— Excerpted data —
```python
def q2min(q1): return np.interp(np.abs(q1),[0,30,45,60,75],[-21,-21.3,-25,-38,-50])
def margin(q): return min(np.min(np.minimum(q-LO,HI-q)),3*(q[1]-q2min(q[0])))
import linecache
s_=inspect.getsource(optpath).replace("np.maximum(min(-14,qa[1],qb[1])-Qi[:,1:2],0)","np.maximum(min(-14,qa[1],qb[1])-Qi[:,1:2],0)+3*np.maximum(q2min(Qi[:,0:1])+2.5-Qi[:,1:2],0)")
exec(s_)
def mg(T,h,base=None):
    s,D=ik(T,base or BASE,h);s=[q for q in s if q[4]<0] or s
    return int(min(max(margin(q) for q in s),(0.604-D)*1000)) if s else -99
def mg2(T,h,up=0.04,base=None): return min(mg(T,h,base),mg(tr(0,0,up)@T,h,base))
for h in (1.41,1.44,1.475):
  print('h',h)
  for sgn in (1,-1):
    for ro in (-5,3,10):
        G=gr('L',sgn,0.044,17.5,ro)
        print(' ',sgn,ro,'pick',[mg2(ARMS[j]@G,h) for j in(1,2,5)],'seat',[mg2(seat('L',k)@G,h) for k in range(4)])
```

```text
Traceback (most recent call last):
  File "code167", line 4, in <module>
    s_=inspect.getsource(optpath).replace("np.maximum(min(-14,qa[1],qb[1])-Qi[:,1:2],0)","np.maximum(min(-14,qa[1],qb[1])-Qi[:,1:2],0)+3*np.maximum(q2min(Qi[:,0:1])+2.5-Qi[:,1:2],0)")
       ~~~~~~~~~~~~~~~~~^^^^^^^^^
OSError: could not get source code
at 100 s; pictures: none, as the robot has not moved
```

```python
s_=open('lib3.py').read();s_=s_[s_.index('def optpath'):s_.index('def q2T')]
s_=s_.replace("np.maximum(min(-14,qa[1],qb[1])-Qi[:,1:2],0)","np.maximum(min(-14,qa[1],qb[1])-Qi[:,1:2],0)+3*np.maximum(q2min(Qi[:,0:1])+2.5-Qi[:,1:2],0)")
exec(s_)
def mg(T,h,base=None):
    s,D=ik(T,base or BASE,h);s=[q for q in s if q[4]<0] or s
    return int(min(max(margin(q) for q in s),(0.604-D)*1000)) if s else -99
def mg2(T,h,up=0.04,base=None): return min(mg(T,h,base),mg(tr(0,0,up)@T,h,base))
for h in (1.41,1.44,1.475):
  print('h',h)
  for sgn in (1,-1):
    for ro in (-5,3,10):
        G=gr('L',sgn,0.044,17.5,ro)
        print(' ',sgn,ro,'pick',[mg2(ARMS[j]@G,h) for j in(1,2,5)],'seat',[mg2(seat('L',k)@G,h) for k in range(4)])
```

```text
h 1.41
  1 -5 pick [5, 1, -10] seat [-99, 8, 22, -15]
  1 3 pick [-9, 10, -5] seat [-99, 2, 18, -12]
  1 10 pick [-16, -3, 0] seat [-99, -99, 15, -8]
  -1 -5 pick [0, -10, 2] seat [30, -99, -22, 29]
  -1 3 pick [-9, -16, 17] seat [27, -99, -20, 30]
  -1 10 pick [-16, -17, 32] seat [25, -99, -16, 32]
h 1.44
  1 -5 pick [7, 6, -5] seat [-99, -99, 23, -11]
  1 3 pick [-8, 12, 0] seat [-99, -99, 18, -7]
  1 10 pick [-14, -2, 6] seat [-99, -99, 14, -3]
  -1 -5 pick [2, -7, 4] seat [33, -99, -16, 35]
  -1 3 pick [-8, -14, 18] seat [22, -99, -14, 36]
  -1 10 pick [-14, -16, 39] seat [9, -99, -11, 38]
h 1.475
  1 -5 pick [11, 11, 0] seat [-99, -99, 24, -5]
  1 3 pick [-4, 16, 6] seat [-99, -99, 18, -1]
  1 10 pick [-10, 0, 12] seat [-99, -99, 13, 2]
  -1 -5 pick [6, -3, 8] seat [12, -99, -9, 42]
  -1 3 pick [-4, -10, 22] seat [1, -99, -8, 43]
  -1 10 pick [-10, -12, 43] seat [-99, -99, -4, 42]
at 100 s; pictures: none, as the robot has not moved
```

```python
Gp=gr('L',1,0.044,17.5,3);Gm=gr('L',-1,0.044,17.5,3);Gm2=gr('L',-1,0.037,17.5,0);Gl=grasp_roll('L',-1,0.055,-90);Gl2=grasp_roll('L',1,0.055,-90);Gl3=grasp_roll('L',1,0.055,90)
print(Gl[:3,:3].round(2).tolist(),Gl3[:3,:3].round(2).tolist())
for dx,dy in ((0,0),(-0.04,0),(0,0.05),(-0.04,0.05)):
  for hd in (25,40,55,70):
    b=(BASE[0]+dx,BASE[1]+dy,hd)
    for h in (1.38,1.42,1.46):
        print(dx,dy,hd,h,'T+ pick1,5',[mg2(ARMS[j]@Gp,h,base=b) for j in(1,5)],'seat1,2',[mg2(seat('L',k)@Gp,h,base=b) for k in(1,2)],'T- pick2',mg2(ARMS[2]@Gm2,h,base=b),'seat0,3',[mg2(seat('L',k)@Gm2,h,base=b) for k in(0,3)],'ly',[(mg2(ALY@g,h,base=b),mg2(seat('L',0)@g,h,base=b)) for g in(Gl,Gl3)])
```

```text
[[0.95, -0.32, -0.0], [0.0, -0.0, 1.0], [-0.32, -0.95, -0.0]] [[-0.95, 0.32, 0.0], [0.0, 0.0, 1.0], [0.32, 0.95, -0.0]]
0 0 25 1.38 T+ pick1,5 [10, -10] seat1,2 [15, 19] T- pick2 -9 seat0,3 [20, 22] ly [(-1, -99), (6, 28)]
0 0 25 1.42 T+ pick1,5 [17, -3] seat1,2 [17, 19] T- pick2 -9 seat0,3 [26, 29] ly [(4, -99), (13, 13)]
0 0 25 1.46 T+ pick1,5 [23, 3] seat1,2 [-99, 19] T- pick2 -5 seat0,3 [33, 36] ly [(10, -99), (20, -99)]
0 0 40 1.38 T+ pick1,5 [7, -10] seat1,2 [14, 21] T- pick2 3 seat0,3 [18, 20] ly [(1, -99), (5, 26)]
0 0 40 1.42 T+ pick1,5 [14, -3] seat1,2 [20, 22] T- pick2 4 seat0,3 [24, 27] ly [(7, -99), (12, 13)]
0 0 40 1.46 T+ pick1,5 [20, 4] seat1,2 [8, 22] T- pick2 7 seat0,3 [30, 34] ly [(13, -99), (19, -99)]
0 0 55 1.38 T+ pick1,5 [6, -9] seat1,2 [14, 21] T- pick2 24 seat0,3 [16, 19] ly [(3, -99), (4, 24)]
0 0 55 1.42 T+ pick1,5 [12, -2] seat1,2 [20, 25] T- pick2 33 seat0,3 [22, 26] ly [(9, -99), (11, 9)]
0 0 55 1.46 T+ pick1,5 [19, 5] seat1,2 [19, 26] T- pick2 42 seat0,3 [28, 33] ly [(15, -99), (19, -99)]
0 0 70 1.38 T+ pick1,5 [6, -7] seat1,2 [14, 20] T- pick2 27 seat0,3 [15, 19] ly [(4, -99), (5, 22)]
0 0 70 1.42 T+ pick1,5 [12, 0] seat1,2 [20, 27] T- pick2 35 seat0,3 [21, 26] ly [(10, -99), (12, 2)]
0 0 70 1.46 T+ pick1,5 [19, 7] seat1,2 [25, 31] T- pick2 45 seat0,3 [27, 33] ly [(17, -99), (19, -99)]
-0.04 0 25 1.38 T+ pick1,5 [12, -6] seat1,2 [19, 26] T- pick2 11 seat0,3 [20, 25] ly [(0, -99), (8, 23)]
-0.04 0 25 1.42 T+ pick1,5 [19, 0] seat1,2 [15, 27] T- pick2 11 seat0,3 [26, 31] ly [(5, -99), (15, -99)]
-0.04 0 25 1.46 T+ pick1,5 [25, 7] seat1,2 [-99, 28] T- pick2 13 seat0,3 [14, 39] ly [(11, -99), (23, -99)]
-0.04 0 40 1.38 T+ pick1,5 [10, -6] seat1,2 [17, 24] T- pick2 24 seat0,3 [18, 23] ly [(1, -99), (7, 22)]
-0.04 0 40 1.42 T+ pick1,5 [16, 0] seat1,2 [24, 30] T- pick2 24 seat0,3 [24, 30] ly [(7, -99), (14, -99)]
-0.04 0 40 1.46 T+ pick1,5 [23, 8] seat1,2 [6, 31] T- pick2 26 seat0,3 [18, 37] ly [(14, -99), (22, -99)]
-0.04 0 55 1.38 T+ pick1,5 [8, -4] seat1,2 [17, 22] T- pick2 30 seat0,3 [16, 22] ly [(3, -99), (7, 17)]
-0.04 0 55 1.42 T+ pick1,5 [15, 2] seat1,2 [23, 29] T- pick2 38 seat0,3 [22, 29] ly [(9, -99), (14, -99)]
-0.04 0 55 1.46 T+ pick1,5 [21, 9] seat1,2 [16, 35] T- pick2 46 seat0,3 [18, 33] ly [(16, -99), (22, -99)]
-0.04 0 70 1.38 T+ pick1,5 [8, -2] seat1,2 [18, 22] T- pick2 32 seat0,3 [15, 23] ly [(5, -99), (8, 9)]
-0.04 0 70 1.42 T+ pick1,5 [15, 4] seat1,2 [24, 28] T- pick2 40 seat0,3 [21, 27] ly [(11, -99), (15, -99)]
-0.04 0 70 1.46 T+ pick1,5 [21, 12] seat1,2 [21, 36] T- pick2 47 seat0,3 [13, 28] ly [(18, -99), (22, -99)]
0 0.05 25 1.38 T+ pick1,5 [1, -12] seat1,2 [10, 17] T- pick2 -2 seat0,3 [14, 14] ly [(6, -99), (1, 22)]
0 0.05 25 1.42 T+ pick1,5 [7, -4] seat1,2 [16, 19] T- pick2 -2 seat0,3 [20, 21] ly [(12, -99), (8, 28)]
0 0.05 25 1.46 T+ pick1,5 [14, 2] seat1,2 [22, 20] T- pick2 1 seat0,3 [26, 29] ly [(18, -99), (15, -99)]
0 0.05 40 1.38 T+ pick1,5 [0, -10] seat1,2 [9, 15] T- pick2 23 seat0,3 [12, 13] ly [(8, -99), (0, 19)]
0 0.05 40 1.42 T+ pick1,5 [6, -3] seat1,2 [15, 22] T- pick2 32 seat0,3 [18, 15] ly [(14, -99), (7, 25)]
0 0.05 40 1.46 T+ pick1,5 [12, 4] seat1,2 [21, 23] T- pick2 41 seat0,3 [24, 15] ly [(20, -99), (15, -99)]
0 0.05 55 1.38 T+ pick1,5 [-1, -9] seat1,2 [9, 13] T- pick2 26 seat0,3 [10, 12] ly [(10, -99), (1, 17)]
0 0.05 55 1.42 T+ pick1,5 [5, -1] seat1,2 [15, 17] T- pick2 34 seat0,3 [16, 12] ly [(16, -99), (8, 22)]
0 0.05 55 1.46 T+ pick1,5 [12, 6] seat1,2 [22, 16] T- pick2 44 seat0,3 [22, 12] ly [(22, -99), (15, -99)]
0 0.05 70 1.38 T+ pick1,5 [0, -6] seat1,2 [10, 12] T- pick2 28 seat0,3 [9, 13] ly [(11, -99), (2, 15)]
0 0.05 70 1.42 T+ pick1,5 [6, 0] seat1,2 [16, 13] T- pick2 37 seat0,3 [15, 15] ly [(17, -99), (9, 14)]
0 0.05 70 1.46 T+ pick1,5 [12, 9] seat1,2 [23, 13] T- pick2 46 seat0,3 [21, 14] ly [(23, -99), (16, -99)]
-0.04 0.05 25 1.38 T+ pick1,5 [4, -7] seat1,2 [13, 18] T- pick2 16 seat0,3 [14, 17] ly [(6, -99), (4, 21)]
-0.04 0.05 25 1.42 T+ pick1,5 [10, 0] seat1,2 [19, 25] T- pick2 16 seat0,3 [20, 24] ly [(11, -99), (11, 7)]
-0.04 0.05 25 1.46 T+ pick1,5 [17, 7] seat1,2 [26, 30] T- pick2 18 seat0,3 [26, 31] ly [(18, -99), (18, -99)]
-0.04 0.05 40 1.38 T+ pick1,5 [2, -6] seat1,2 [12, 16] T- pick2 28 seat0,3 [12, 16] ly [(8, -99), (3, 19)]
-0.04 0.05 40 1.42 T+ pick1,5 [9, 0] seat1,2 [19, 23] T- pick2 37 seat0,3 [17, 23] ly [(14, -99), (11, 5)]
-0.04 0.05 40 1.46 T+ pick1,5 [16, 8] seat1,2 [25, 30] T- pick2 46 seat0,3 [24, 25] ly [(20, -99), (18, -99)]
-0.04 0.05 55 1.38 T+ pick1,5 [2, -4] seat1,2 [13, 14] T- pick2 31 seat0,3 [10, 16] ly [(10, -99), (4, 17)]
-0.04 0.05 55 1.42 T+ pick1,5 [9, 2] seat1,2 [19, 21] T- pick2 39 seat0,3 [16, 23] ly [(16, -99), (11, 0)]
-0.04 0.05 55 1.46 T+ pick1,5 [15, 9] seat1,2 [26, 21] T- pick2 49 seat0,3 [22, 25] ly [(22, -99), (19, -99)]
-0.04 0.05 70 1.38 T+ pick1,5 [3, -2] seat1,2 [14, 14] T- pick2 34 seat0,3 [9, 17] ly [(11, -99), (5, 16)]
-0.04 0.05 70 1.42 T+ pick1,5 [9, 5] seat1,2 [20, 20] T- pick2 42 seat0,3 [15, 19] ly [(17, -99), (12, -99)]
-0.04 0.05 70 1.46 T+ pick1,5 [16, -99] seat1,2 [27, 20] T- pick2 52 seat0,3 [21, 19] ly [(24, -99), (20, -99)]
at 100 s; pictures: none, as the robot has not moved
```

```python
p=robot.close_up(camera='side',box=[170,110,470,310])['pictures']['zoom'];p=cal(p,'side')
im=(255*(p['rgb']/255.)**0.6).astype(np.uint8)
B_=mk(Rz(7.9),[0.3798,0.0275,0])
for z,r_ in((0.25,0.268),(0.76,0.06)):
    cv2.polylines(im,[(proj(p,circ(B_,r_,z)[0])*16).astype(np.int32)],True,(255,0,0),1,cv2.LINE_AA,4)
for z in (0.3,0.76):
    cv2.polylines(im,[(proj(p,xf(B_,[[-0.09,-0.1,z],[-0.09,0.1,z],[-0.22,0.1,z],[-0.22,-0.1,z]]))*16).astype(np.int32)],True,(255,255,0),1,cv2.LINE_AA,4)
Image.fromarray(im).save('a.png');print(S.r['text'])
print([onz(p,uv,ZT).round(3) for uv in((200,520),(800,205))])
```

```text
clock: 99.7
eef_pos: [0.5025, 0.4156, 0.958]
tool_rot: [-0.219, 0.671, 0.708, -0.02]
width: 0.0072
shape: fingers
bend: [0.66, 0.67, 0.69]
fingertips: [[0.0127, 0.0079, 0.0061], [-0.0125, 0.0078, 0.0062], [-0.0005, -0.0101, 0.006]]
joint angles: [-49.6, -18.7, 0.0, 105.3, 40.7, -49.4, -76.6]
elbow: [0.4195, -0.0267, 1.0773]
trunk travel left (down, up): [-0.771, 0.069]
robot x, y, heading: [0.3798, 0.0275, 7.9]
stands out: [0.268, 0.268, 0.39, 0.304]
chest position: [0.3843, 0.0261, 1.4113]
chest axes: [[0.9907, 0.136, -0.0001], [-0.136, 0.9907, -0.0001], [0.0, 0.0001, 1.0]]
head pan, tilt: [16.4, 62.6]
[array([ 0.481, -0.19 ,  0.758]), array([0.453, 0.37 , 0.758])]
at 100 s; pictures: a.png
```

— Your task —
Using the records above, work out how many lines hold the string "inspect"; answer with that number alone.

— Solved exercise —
2